ServiceNow Inc. reported a quarterly performance that exceeded expectations on Wednesday, citing “strong demand in all regions and workflows”.
The Silicon Valley-based workflow software manufacturer reported net income of $59 million, or 29 cents per share, in the second quarter, compared with $41 million, or 20 cents per share, in the same period last year. After adjusting for stock compensation, depreciation and amortization, and other costs, earnings per share were $1.42. Revenue increased from US$1.1 billion in the same period last year to US$1.4 billion, and subscription revenue increased by 31% year-on-year to US$1.33 billion.
Analysts surveyed by FactSet forecast earnings per share of $1.21 and revenue of $1.36 billion.
The company also reported that the number of customers with annual contracts worth more than $1 million has increased by 25% year-on-year.
“We are a platform for digital business, and we are becoming a company with more than $1.5 billion in revenue,” ServiceNow NOW said.
Chief Financial Officer Gina Mastantuono (Gina Mastantuono) at the press conference.
“ServiceNow is the control tower for the digital transformation of every company in every industry,” CEO Bill McDermott said on the company’s earnings conference call.
ServiceNow expects subscription revenue in the third quarter to be between US$1.4 billion and US$1.405 billion. Analysts previously predicted that subscription revenue would be US$1.39 billion and total revenue would be US$1.45 billion.

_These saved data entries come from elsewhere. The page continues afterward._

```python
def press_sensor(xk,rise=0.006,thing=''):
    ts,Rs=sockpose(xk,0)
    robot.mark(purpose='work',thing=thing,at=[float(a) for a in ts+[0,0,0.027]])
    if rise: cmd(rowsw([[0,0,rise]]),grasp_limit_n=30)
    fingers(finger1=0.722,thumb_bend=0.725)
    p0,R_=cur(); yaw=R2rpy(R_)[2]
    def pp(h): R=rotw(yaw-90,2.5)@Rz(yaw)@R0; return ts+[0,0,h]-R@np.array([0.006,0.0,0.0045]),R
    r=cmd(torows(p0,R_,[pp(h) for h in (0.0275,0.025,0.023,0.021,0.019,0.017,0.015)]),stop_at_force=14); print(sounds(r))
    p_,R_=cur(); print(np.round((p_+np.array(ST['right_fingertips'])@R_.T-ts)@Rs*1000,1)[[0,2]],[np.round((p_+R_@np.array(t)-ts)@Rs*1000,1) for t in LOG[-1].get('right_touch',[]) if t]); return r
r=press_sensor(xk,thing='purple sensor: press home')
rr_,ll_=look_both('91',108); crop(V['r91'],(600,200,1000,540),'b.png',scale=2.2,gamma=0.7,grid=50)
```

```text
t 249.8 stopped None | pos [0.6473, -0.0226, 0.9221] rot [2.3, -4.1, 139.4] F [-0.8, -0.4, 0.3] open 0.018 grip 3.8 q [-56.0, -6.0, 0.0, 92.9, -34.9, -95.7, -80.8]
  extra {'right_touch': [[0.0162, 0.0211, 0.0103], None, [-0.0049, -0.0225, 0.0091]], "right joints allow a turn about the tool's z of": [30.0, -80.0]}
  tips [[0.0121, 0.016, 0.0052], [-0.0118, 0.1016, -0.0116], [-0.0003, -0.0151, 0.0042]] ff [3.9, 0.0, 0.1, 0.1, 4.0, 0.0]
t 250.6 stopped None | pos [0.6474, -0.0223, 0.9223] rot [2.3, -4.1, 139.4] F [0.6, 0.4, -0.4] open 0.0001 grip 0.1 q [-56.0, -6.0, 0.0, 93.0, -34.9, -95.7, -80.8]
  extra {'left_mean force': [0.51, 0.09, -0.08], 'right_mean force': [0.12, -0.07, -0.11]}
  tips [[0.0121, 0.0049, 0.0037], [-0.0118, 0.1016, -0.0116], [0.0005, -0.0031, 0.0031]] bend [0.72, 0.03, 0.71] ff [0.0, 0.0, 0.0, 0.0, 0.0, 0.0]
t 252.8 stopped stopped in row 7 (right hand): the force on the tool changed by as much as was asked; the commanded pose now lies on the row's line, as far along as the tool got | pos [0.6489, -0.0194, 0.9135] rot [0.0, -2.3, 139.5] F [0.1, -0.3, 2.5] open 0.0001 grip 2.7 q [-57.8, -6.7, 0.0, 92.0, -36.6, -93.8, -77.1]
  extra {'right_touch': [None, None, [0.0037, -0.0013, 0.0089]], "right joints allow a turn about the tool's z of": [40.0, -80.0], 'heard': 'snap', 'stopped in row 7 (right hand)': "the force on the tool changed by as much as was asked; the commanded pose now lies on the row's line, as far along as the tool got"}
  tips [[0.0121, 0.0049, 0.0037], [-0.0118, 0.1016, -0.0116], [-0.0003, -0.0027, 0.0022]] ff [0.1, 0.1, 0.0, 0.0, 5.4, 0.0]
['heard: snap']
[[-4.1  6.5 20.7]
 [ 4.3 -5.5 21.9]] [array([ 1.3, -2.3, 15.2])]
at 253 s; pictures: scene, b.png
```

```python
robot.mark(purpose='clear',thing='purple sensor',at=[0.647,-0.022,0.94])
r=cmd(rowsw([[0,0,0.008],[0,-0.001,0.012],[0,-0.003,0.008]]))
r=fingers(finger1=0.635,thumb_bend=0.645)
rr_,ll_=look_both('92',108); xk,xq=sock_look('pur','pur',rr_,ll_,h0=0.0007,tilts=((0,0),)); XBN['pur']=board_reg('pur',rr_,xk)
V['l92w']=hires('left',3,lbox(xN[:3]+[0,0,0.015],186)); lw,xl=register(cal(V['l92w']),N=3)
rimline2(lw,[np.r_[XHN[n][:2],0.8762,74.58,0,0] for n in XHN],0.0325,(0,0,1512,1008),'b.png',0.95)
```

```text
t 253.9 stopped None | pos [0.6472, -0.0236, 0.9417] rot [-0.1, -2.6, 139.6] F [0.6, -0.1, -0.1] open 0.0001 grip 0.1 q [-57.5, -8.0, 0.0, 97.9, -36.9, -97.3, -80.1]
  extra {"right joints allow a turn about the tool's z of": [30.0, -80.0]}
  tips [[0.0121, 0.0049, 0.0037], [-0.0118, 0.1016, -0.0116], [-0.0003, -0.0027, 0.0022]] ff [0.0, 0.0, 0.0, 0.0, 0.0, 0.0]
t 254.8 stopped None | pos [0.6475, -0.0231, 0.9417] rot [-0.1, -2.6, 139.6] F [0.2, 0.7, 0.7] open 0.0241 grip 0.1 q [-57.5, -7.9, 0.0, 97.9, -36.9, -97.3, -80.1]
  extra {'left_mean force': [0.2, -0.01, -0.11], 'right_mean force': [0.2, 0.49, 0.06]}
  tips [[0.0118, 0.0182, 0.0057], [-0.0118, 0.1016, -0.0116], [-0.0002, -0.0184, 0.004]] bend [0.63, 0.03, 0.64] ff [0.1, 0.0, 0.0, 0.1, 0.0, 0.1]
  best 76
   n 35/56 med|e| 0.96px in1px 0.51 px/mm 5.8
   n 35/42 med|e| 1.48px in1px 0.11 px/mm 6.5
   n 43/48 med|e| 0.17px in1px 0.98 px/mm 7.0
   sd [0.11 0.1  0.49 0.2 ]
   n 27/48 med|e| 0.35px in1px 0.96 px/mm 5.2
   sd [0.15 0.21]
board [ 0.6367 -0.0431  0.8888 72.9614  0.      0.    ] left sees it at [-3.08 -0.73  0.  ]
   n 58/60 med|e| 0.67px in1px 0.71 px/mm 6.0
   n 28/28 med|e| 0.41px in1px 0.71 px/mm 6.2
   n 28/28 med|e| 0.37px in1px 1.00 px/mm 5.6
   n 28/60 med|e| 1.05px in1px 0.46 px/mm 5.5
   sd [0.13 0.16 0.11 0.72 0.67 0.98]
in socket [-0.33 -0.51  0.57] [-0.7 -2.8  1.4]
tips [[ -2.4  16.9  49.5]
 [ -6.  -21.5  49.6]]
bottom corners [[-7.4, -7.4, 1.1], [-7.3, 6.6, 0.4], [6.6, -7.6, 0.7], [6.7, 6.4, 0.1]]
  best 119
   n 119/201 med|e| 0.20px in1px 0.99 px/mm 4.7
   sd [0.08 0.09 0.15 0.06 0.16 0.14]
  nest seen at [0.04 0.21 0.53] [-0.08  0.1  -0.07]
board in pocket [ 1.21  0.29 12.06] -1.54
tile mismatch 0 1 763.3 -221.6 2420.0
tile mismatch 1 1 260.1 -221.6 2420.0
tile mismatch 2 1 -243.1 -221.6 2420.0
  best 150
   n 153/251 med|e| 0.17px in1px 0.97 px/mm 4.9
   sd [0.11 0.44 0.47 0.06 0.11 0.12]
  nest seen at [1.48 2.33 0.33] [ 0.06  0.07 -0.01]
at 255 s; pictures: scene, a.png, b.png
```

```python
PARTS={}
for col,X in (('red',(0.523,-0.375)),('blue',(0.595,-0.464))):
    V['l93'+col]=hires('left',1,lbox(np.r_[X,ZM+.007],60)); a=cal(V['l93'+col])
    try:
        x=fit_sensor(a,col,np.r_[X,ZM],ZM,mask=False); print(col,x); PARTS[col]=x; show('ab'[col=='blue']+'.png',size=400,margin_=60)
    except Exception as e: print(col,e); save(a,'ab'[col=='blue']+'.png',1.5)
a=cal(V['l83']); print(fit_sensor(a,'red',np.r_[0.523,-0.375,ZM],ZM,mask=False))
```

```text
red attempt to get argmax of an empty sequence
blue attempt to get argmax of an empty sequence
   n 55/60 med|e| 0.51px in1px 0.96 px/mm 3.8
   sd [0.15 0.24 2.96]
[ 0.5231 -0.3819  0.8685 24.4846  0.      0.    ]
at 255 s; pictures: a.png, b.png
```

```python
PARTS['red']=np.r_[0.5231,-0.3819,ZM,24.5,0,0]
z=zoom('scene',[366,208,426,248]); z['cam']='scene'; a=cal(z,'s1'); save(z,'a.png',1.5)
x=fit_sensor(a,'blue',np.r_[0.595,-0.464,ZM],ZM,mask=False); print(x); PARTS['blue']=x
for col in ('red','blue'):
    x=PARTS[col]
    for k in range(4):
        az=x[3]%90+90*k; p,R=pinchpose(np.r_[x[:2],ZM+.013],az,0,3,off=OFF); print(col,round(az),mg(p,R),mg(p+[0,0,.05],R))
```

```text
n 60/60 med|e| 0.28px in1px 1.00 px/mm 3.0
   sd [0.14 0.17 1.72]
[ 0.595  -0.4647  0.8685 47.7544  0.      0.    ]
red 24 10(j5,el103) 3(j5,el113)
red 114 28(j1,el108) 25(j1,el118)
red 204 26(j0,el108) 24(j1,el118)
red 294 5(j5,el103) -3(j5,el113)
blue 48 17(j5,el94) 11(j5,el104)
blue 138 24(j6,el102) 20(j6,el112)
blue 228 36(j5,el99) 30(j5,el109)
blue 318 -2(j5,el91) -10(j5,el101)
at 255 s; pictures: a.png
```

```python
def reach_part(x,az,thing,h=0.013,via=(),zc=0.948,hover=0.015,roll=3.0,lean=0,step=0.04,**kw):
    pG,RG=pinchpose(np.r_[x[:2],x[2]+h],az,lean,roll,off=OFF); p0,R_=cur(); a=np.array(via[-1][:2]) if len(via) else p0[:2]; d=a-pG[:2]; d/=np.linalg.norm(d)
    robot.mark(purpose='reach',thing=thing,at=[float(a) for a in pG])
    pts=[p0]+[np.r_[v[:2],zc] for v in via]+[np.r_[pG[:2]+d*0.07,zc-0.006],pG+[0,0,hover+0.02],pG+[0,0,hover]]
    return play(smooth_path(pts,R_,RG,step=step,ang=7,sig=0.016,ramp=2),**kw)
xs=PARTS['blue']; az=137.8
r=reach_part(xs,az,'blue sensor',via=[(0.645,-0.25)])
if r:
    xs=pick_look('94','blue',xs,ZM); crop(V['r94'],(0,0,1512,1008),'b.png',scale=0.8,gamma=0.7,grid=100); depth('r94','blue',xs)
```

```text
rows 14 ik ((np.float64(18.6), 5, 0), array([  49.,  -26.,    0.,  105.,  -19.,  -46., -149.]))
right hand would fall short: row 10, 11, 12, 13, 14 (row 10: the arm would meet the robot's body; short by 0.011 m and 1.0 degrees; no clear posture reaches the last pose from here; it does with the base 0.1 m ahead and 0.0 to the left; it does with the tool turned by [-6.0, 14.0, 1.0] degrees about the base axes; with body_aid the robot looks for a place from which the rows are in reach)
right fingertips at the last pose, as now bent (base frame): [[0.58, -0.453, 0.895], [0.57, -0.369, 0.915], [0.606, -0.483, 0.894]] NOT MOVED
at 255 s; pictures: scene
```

The company also raised its full-year guidance for subscription revenue to between US$5.53 billion and US$5.54 billion, higher than analysts’ forecast of US$5.47 billion in subscription sales.
ServiceNow’s stock price fell about 0.6% after the market, after rising nearly 0.2% on a regular trading day to close at $583.35.
ServiceNow’s stock price has risen nearly 6% so far this year, and has risen about 34% in the past 52 weeks. In contrast, the S&P 500 Index SPX,
It has risen by more than 17% so far this year, and it has risen by 35% in the past year.